Unbestritten ist die Bedeutung von Testosteron für die physiologischen Leistungsunterschiede zwischen Frauen und Männern. In diesem Kontext ist es jedoch unverständlich, die Testosteron-Regel auf die Laufstrecken zwischen 400 Meter und einer Meile zu beschränken, gestützt durch eine einzige Studie. Anabole Hormone wie Testosteron beeinflussen nahezu alle leichtathletischen Disziplinen (und auch andere Sportarten), ohne an dieser Stelle auf Einzelheiten einzugehen. So durfte die bis dahin weltjahresbeste 400-Meter-Läuferin Christine Mboma aus Namibia wegen zu hoher Testosteronwerte nicht am olympischen 400-Meter-Lauf in Tokio teilnehmen.

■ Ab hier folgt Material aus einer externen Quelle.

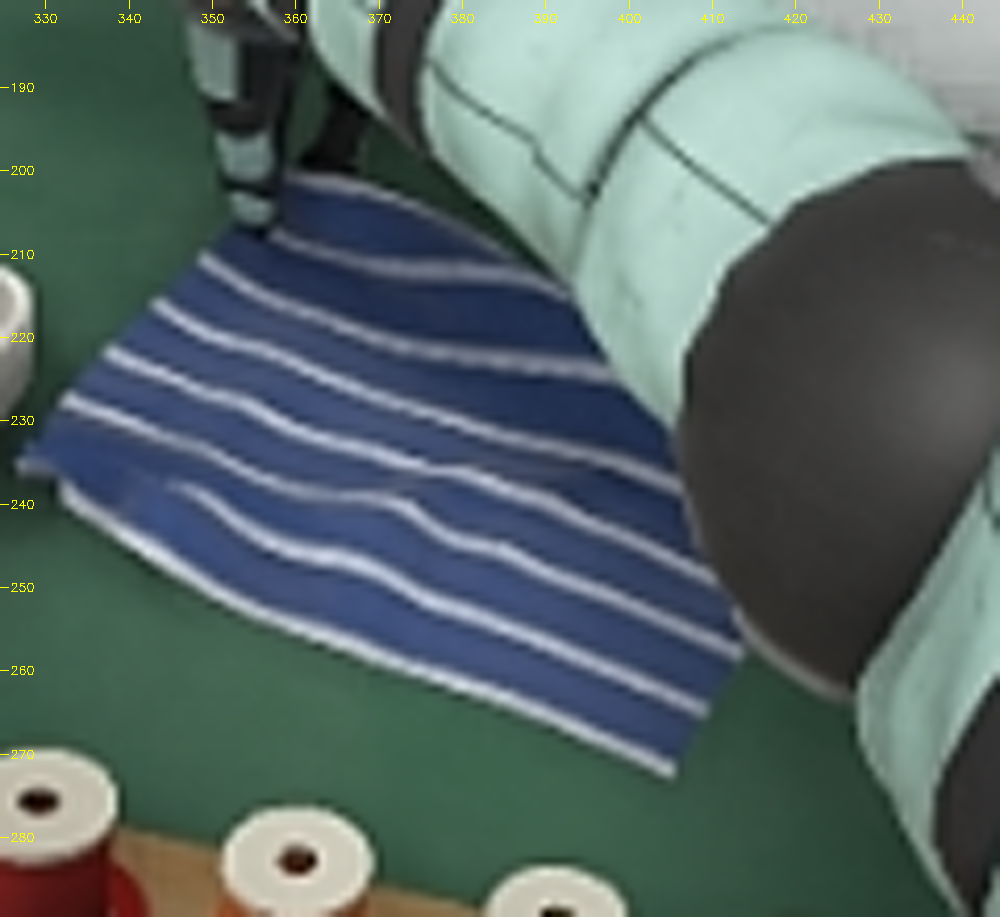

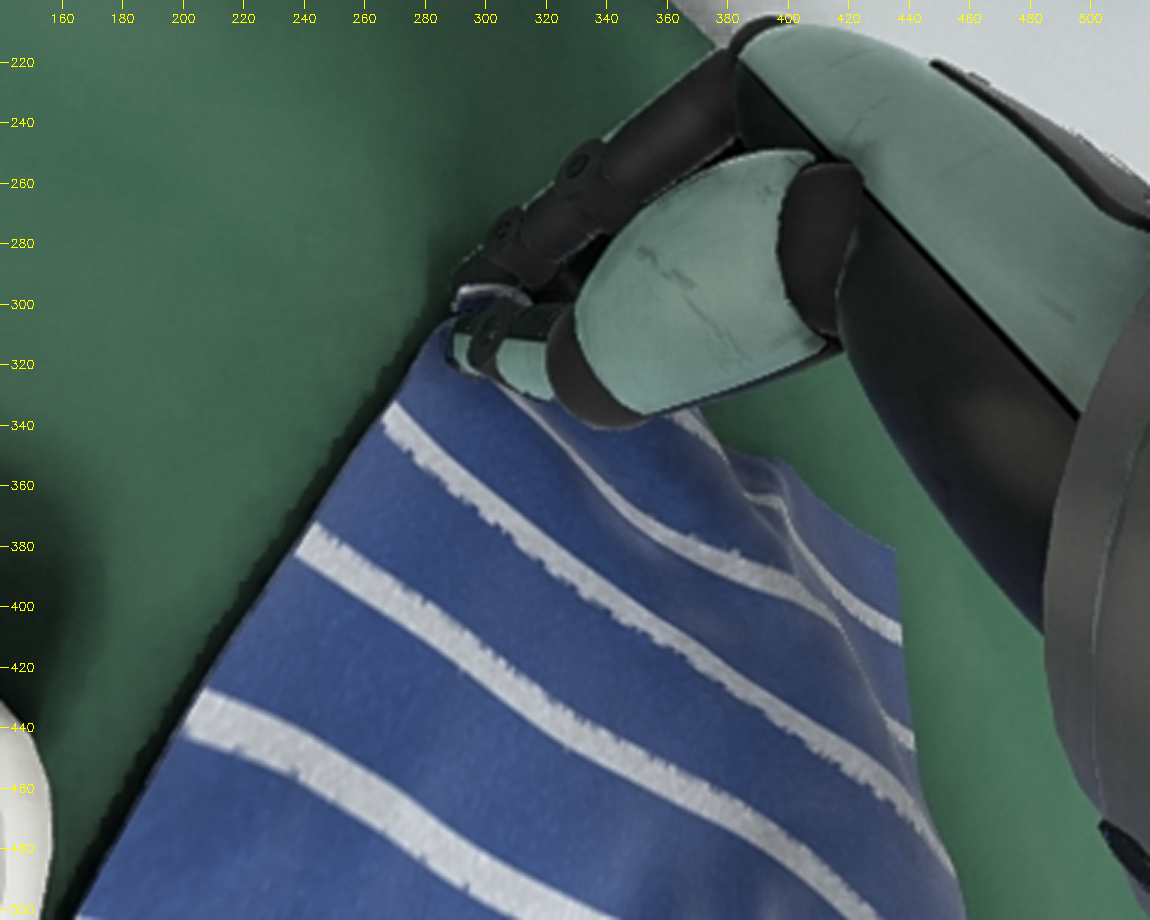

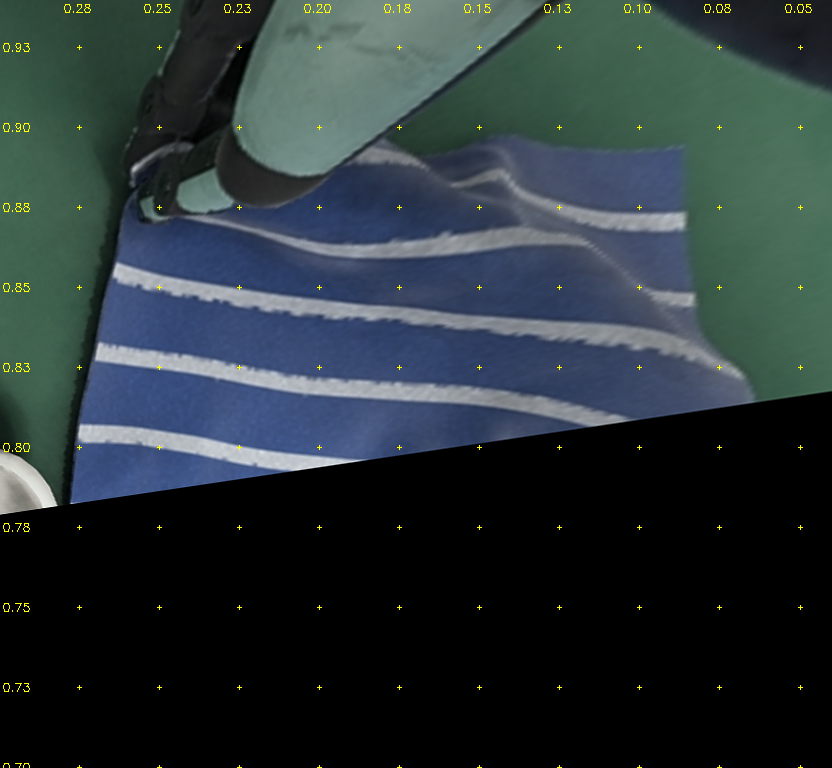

Die Regel erlaubte aber die Teilnahme am 200-Meter-Lauf. Sie gewann die Silbermedaille mit neuem Afrikarekord.
Die medizinische Situation bei Transgender-Athletinnen oder kurz Transfrauen ist etwas anders gelagert, die leistungssportliche Problematik aber vergleichbar. Wenn Frauen, die in einem biologisch männlichen Körper geboren werden, eine Geschlechtsangleichung vornehmen lassen, bleibt nach Ansicht von Wissenschaftlern ein Leistungsvorteil gegenüber biologischen Frauen. Auch die Absenkung des Testosteronspiegels unterhalb des Grenzwertes ändere daran nichts.
Zum ersten Mal startete eine Transfrau bei den Olympischen Spielen in Tokio. Heftig und teilweise emotional diskutiert wurde in diesem Zusammenhang der Widerspruch zwischen Inklusion und Fairness. Einige verglichen die erstmalige olympische Zulassung einer Transfrau mit dem Öffnen der Büchse der Pandora.
Noch einmal Diskriminierung versus Gerechtigkeit. Was hat Priorität? Die Geschlechtertrennung im Leistungssport ist eine biologische Notwendigkeit, nimmt man die Fairness ernst. Die aktuelle Testosteron-Regel gibt allen Frauen die Möglichkeit, an sportlichen Wettbewerben teilzunehmen. Diskutabel bleibt, ob diese Regel den Frauensport in jedem Fall gerechter macht.